True. Ingo and Michael were actually trying to track down something similar during most of the code sprint week (hence all of the additional memory-related kernel debugging features that were added). In any case, while the possibility of a leak is certainly there, the fact that the numbers have jumped as a whole isn't surprising at all since the listed usage was basically lying before that change.
comment:5 by , 13 years ago
Yeah, we noticed that the used memory number slowly but steadily increases. That was already the case before you fixed the number and it doesn't seem to have changed. The allocation tracking in the slab allocator showed us that the leak isn't memory allocated through the slab or the MemoryManager. Hence Michael added allocation tracking for pages. He mentioned that he did a quick run and saw that the pages were allocated by the page fault handler, which isn't all that surprising. It's definitely worth examining that issue further. Maybe it's even related to the VM related crashes that some people still seem to encounter quite often.

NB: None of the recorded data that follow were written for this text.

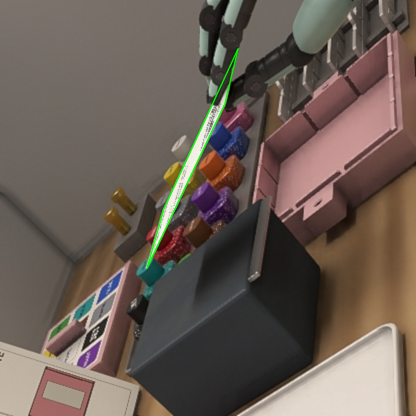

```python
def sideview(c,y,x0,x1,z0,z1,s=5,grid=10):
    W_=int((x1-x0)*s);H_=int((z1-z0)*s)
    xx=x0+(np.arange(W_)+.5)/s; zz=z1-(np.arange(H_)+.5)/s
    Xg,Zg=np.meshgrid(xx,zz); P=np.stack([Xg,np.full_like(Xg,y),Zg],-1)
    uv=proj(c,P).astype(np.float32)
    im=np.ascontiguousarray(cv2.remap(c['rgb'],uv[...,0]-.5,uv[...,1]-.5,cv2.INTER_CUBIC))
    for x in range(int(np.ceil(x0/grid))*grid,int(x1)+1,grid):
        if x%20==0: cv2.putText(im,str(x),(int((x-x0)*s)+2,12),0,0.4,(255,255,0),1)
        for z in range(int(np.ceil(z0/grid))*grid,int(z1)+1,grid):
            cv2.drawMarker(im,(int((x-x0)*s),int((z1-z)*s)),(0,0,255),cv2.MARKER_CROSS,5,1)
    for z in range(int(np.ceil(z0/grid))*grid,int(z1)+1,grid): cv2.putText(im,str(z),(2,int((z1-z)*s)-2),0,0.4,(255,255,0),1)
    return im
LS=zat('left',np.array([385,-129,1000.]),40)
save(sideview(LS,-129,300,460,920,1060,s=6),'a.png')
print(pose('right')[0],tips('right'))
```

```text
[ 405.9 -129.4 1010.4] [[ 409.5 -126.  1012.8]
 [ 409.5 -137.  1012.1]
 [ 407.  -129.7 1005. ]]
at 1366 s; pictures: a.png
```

comment:6 by , 13 years ago
Replying to axeld:
Do you do anything in these 7 minutes? Does it continue to increase in that order over time?
Nope, nothing, I just start About and observe. It seems to slow down somewhat:
100 MB - 0 min
110 MB - 7 min
112 MB - 30 min
115 MB - 55 min
116 MB - 70 min
117 MB - 80 min
comment:7 by , 13 years ago
...
118 MB - 90 min
119 MB - 98 min
120 MB - 105 min
So up to that point, about 1 MB every 10 minutes, or 1.5 kB/s.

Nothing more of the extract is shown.